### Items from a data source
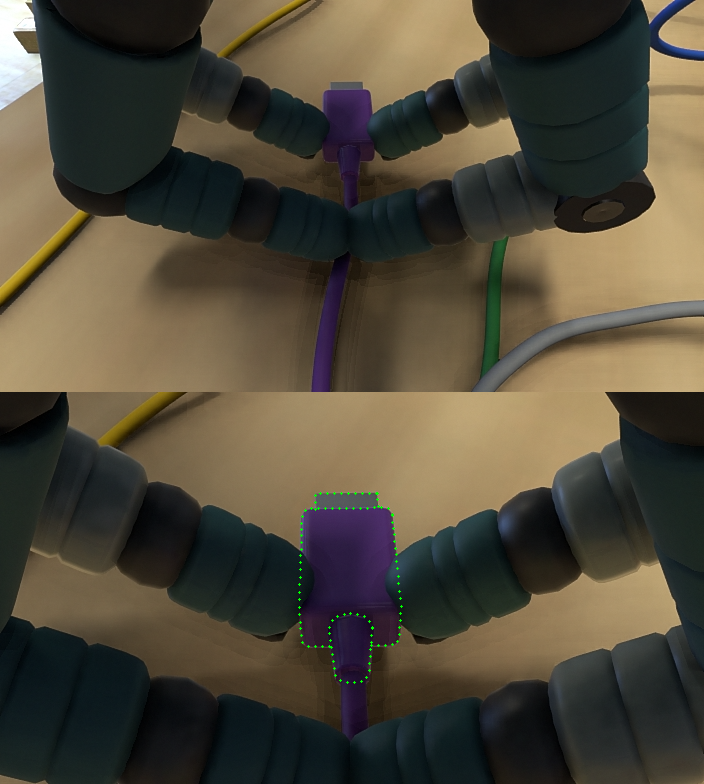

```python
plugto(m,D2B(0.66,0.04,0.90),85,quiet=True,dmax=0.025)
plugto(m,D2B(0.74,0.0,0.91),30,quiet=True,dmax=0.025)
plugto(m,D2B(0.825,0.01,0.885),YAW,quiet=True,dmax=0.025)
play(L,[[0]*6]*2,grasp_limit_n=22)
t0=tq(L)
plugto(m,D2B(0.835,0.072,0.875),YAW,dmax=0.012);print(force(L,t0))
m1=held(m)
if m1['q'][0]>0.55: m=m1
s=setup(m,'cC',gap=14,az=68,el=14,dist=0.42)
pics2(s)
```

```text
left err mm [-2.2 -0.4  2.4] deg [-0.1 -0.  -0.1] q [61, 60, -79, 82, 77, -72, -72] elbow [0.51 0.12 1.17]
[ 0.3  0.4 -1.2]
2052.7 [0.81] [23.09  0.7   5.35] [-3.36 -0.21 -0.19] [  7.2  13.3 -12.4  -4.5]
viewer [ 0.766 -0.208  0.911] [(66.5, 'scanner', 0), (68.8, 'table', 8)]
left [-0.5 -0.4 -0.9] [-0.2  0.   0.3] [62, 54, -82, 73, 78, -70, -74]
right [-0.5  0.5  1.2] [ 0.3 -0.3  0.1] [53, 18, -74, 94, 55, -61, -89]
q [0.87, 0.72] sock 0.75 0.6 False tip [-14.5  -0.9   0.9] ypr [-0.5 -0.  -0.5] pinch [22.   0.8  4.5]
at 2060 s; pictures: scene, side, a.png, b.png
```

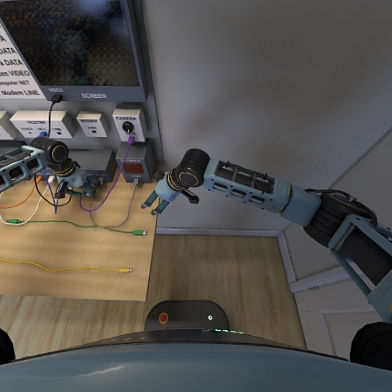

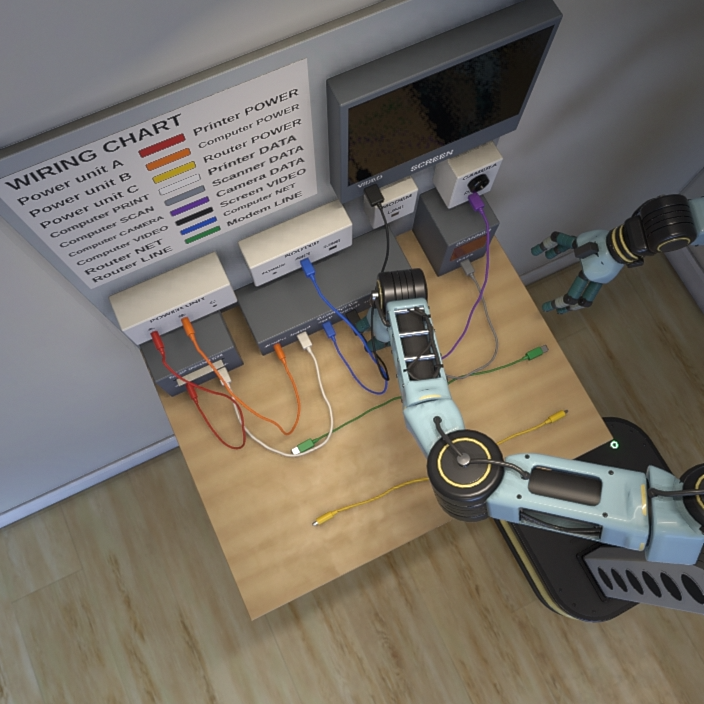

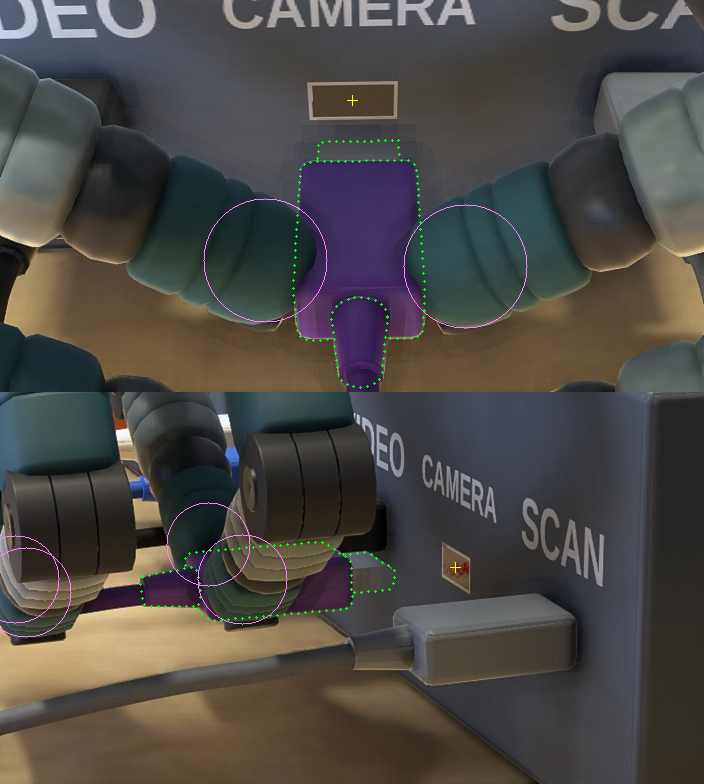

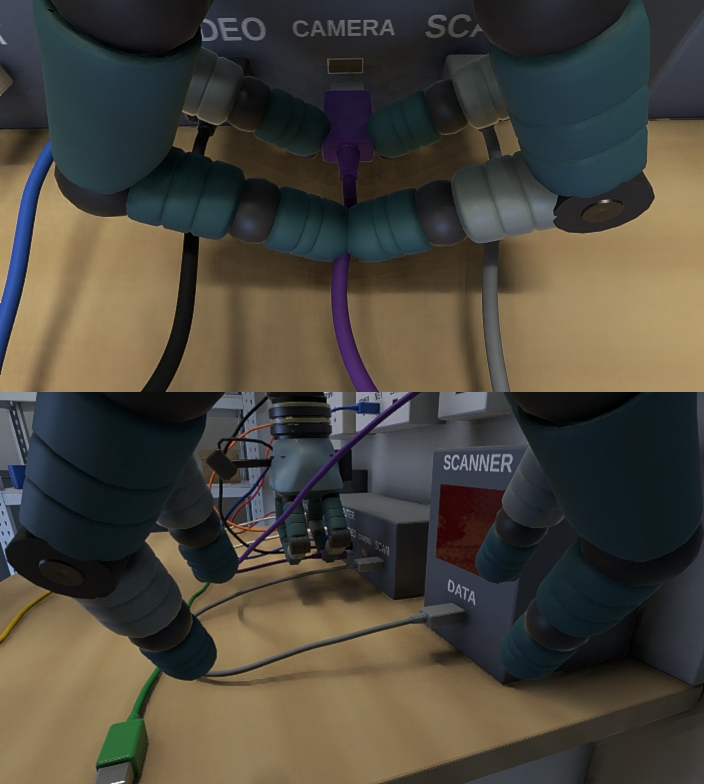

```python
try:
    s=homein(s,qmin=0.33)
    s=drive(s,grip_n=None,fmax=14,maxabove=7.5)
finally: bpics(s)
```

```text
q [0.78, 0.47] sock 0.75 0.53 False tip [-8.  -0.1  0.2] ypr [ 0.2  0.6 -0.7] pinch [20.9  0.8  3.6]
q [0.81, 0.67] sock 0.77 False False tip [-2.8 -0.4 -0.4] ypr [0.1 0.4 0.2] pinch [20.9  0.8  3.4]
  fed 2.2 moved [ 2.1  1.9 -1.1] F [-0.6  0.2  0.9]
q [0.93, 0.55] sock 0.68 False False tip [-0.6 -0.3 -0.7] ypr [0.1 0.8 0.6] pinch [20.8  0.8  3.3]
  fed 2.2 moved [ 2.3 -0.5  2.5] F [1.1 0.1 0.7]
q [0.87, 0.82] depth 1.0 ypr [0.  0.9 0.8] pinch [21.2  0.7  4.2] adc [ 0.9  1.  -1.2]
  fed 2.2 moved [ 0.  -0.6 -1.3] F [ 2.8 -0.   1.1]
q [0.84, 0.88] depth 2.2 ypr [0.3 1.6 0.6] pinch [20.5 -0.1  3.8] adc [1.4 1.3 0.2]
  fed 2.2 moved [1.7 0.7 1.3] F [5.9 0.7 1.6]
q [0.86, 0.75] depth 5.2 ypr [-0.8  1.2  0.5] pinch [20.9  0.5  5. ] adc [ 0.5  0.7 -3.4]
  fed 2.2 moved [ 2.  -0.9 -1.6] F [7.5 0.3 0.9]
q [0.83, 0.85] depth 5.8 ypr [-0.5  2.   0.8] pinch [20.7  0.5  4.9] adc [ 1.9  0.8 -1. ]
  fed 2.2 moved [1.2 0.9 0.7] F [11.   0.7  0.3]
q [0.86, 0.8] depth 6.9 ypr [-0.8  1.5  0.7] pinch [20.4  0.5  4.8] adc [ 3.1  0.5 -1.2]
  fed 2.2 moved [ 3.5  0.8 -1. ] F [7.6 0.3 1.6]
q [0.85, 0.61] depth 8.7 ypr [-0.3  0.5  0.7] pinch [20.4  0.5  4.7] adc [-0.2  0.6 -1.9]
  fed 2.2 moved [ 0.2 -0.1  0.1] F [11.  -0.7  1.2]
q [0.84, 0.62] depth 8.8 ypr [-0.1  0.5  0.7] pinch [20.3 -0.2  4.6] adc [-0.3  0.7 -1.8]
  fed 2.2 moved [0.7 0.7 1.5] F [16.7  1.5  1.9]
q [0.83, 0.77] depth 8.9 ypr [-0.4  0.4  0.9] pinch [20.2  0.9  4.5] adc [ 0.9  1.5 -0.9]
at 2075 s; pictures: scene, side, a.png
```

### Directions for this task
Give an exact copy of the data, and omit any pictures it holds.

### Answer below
```python
plugto(m,D2B(0.66,0.04,0.90),85,quiet=True,dmax=0.025)
plugto(m,D2B(0.74,0.0,0.91),30,quiet=True,dmax=0.025)
plugto(m,D2B(0.825,0.01,0.885),YAW,quiet=True,dmax=0.025)
play(L,[[0]*6]*2,grasp_limit_n=22)
t0=tq(L)
plugto(m,D2B(0.835,0.072,0.875),YAW,dmax=0.012);print(force(L,t0))
m1=held(m)
if m1['q'][0]>0.55: m=m1
s=setup(m,'cC',gap=14,az=68,el=14,dist=0.42)
pics2(s)
```

```text
left err mm [-2.2 -0.4  2.4] deg [-0.1 -0.  -0.1] q [61, 60, -79, 82, 77, -72, -72] elbow [0.51 0.12 1.17]
[ 0.3  0.4 -1.2]
2052.7 [0.81] [23.09  0.7   5.35] [-3.36 -0.21 -0.19] [  7.2  13.3 -12.4  -4.5]
viewer [ 0.766 -0.208  0.911] [(66.5, 'scanner', 0), (68.8, 'table', 8)]
left [-0.5 -0.4 -0.9] [-0.2  0.   0.3] [62, 54, -82, 73, 78, -70, -74]
right [-0.5  0.5  1.2] [ 0.3 -0.3  0.1] [53, 18, -74, 94, 55, -61, -89]
q [0.87, 0.72] sock 0.75 0.6 False tip [-14.5  -0.9   0.9] ypr [-0.5 -0.  -0.5] pinch [22.   0.8  4.5]
at 2060 s; pictures: scene, side, a.png, b.png
```





```python
try:
    s=homein(s,qmin=0.33)
    s=drive(s,grip_n=None,fmax=14,maxabove=7.5)
finally: bpics(s)
```

```text
q [0.78, 0.47] sock 0.75 0.53 False tip [-8.  -0.1  0.2] ypr [ 0.2  0.6 -0.7] pinch [20.9  0.8  3.6]
q [0.81, 0.67] sock 0.77 False False tip [-2.8 -0.4 -0.4] ypr [0.1 0.4 0.2] pinch [20.9  0.8  3.4]
  fed 2.2 moved [ 2.1  1.9 -1.1] F [-0.6  0.2  0.9]
q [0.93, 0.55] sock 0.68 False False tip [-0.6 -0.3 -0.7] ypr [0.1 0.8 0.6] pinch [20.8  0.8  3.3]
  fed 2.2 moved [ 2.3 -0.5  2.5] F [1.1 0.1 0.7]
q [0.87, 0.82] depth 1.0 ypr [0.  0.9 0.8] pinch [21.2  0.7  4.2] adc [ 0.9  1.  -1.2]
  fed 2.2 moved [ 0.  -0.6 -1.3] F [ 2.8 -0.   1.1]
q [0.84, 0.88] depth 2.2 ypr [0.3 1.6 0.6] pinch [20.5 -0.1  3.8] adc [1.4 1.3 0.2]
  fed 2.2 moved [1.7 0.7 1.3] F [5.9 0.7 1.6]
q [0.86, 0.75] depth 5.2 ypr [-0.8  1.2  0.5] pinch [20.9  0.5  5. ] adc [ 0.5  0.7 -3.4]
  fed 2.2 moved [ 2.  -0.9 -1.6] F [7.5 0.3 0.9]
q [0.83, 0.85] depth 5.8 ypr [-0.5  2.   0.8] pinch [20.7  0.5  4.9] adc [ 1.9  0.8 -1. ]
  fed 2.2 moved [1.2 0.9 0.7] F [11.   0.7  0.3]
q [0.86, 0.8] depth 6.9 ypr [-0.8  1.5  0.7] pinch [20.4  0.5  4.8] adc [ 3.1  0.5 -1.2]
  fed 2.2 moved [ 3.5  0.8 -1. ] F [7.6 0.3 1.6]
q [0.85, 0.61] depth 8.7 ypr [-0.3  0.5  0.7] pinch [20.4  0.5  4.7] adc [-0.2  0.6 -1.9]
  fed 2.2 moved [ 0.2 -0.1  0.1] F [11.  -0.7  1.2]
q [0.84, 0.62] depth 8.8 ypr [-0.1  0.5  0.7] pinch [20.3 -0.2  4.6] adc [-0.3  0.7 -1.8]
  fed 2.2 moved [0.7 0.7 1.5] F [16.7  1.5  1.9]
q [0.83, 0.77] depth 8.9 ypr [-0.4  0.4  0.9] pinch [20.2  0.9  4.5] adc [ 0.9  1.5 -0.9]
at 2075 s; pictures: scene, side, a.png
```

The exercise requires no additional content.